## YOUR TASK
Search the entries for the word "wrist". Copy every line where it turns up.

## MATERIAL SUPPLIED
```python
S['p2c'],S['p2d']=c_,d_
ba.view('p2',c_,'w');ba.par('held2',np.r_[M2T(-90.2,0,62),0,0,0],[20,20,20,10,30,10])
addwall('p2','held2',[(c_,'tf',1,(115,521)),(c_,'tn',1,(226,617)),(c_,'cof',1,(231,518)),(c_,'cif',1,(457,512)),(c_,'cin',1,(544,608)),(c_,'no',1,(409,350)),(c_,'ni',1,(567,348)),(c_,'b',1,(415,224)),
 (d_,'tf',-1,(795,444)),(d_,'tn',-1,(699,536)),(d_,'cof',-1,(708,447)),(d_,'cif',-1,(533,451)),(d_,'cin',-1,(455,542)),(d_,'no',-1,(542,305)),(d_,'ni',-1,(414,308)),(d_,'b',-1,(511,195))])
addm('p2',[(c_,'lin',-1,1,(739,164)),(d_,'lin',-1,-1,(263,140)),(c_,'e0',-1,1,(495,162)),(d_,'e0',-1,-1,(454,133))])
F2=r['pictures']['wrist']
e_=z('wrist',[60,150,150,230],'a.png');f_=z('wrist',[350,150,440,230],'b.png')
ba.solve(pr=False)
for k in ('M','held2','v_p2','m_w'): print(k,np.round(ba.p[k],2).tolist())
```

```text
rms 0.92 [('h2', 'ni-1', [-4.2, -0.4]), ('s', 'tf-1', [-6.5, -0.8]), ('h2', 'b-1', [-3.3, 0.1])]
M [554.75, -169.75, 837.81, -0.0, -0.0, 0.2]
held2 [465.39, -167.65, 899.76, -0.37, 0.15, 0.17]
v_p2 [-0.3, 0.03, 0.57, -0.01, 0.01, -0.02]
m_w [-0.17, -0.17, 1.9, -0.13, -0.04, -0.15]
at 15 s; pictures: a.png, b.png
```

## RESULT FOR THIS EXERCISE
F2=r['pictures']['wrist']
e_=z('wrist',[60,150,150,230],'a.png');f_=z('wrist',[350,150,440,230],'b.png')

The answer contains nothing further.